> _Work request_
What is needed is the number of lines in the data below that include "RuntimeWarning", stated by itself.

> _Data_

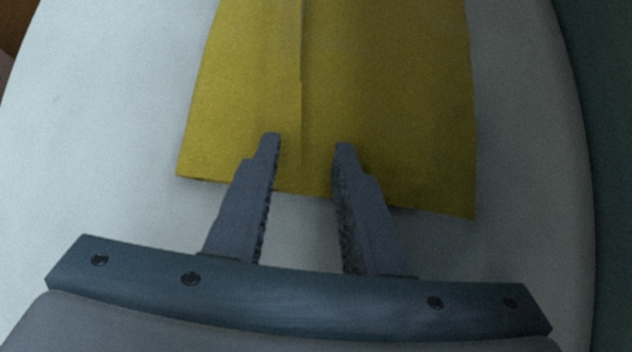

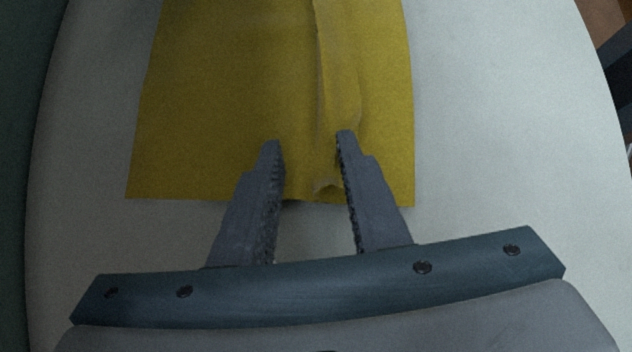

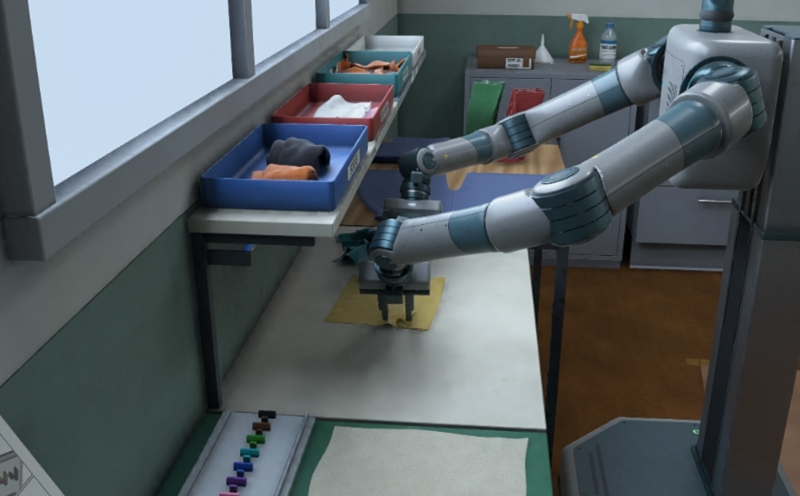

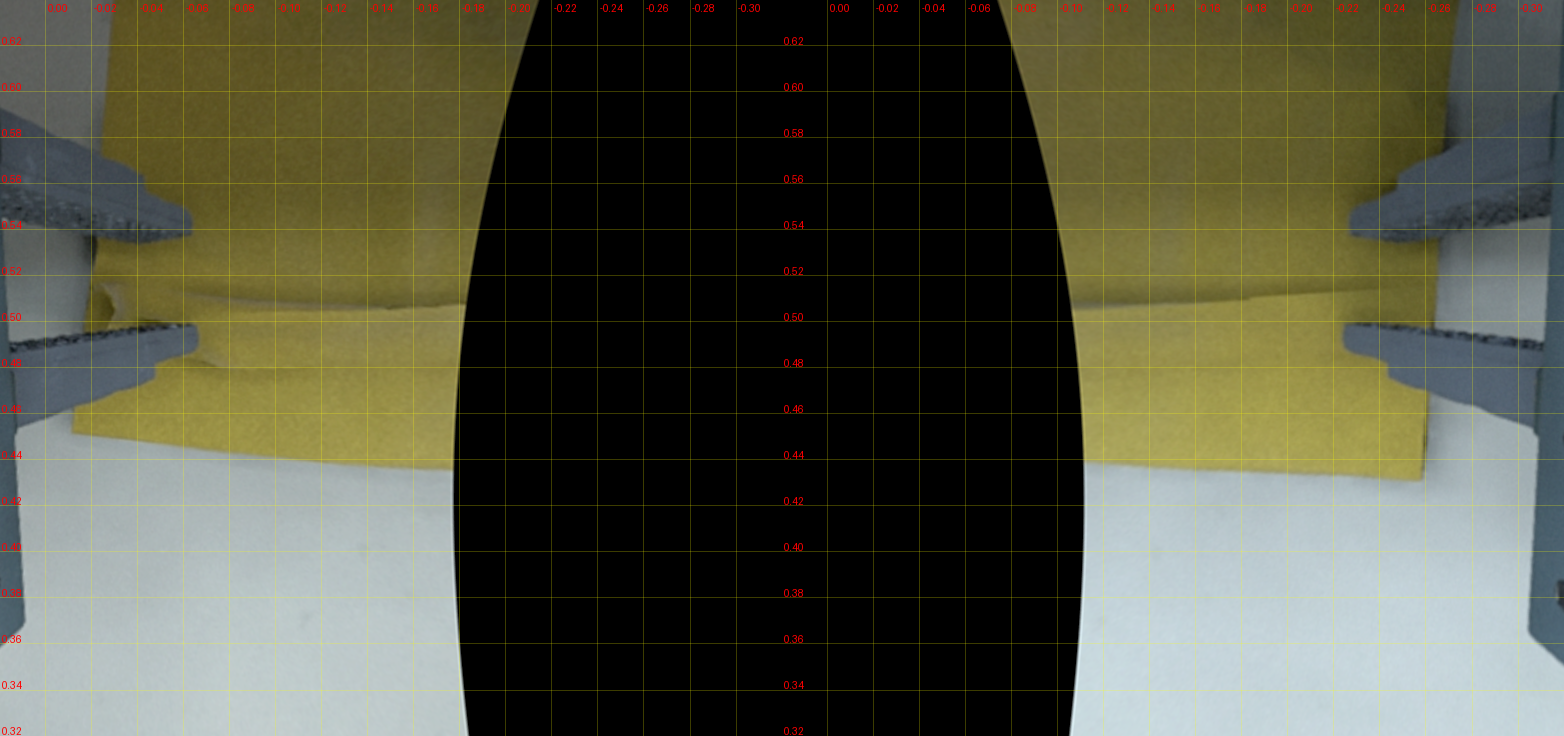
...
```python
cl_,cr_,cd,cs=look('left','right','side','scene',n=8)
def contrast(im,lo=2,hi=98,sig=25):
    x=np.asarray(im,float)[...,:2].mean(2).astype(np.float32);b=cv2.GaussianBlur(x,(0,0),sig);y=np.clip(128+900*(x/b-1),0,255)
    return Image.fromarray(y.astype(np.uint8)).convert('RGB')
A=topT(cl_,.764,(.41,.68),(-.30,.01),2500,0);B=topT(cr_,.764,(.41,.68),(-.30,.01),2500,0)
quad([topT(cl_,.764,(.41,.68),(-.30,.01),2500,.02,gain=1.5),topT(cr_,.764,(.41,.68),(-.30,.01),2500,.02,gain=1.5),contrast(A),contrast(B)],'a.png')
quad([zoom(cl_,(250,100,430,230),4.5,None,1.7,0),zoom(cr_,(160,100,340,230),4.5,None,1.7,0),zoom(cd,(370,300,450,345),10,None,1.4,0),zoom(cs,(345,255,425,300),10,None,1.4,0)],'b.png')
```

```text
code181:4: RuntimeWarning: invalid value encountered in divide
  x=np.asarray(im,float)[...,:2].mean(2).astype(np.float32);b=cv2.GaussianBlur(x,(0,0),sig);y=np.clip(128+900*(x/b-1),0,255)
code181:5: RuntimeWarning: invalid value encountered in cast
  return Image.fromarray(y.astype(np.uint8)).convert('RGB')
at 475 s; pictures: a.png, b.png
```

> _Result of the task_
2